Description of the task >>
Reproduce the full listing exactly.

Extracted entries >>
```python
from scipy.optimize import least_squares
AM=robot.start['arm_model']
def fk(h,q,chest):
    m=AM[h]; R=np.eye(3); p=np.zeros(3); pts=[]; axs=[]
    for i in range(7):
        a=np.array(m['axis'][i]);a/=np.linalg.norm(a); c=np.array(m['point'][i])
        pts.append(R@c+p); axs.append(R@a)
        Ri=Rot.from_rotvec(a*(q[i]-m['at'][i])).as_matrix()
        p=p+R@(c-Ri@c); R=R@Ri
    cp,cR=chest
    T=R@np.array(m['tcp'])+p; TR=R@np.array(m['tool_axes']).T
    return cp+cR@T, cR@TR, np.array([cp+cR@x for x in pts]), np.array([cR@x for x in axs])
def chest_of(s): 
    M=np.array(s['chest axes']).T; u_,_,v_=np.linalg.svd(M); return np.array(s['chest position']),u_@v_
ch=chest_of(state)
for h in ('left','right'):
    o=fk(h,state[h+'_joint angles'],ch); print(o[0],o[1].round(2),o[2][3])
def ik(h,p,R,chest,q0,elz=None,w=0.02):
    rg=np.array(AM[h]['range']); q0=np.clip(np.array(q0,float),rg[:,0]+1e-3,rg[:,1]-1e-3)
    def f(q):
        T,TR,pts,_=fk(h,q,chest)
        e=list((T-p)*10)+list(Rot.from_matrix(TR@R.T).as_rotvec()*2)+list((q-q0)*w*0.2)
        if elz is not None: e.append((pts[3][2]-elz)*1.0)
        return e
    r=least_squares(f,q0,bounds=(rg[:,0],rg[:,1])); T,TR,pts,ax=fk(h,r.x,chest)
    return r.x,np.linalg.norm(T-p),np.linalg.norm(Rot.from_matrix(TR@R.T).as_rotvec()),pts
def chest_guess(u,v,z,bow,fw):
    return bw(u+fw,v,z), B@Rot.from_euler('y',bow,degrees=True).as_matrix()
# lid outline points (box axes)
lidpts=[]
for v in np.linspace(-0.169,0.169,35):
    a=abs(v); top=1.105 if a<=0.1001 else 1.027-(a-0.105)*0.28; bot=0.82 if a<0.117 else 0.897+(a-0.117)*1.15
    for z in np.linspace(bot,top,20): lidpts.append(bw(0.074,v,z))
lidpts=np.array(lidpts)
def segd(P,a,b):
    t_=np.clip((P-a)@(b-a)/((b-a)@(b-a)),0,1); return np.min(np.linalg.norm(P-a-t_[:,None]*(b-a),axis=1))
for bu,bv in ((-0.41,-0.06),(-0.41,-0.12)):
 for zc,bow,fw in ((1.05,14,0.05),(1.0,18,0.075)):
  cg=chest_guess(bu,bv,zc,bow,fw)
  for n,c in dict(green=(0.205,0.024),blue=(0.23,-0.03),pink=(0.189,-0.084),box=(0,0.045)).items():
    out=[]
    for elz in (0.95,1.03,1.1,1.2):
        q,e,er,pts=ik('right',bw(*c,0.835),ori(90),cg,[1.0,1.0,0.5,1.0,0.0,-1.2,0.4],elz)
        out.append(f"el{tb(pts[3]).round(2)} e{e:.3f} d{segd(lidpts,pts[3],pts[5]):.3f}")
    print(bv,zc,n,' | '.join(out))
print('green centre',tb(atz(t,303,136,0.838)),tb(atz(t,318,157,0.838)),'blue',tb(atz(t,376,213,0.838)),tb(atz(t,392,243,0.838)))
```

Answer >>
```python
from scipy.optimize import least_squares
AM=robot.start['arm_model']
def fk(h,q,chest):
    m=AM[h]; R=np.eye(3); p=np.zeros(3); pts=[]; axs=[]
    for i in range(7):
        a=np.array(m['axis'][i]);a/=np.linalg.norm(a); c=np.array(m['point'][i])
        pts.append(R@c+p); axs.append(R@a)
        Ri=Rot.from_rotvec(a*(q[i]-m['at'][i])).as_matrix()
        p=p+R@(c-Ri@c); R=R@Ri
    cp,cR=chest
    T=R@np.array(m['tcp'])+p; TR=R@np.array(m['tool_axes']).T
    return cp+cR@T, cR@TR, np.array([cp+cR@x for x in pts]), np.array([cR@x for x in axs])
def chest_of(s): 
    M=np.array(s['chest axes']).T; u_,_,v_=np.linalg.svd(M); return np.array(s['chest position']),u_@v_
ch=chest_of(state)
for h in ('left','right'):
    o=fk(h,state[h+'_joint angles'],ch); print(o[0],o[1].round(2),o[2][3])
def ik(h,p,R,chest,q0,elz=None,w=0.02):
    rg=np.array(AM[h]['range']); q0=np.clip(np.array(q0,float),rg[:,0]+1e-3,rg[:,1]-1e-3)
    def f(q):
        T,TR,pts,_=fk(h,q,chest)
        e=list((T-p)*10)+list(Rot.from_matrix(TR@R.T).as_rotvec()*2)+list((q-q0)*w*0.2)
        if elz is not None: e.append((pts[3][2]-elz)*1.0)
        return e
    r=least_squares(f,q0,bounds=(rg[:,0],rg[:,1])); T,TR,pts,ax=fk(h,r.x,chest)
    return r.x,np.linalg.norm(T-p),np.linalg.norm(Rot.from_matrix(TR@R.T).as_rotvec()),pts
def chest_guess(u,v,z,bow,fw):
    return bw(u+fw,v,z), B@Rot.from_euler('y',bow,degrees=True).as_matrix()
# lid outline points (box axes)
lidpts=[]
for v in np.linspace(-0.169,0.169,35):
    a=abs(v); top=1.105 if a<=0.1001 else 1.027-(a-0.105)*0.28; bot=0.82 if a<0.117 else 0.897+(a-0.117)*1.15
    for z in np.linspace(bot,top,20): lidpts.append(bw(0.074,v,z))
lidpts=np.array(lidpts)
def segd(P,a,b):
    t_=np.clip((P-a)@(b-a)/((b-a)@(b-a)),0,1); return np.min(np.linalg.norm(P-a-t_[:,None]*(b-a),axis=1))
for bu,bv in ((-0.41,-0.06),(-0.41,-0.12)):
 for zc,bow,fw in ((1.05,14,0.05),(1.0,18,0.075)):
  cg=chest_guess(bu,bv,zc,bow,fw)
  for n,c in dict(green=(0.205,0.024),blue=(0.23,-0.03),pink=(0.189,-0.084),box=(0,0.045)).items():
    out=[]
    for elz in (0.95,1.03,1.1,1.2):
        q,e,er,pts=ik('right',bw(*c,0.835),ori(90),cg,[1.0,1.0,0.5,1.0,0.0,-1.2,0.4],elz)
        out.append(f"el{tb(pts[3]).round(2)} e{e:.3f} d{segd(lidpts,pts[3],pts[5]):.3f}")
    print(bv,zc,n,' | '.join(out))
print('green centre',tb(atz(t,303,136,0.838)),tb(atz(t,318,157,0.838)),'blue',tb(atz(t,376,213,0.838)),tb(atz(t,392,243,0.838)))
```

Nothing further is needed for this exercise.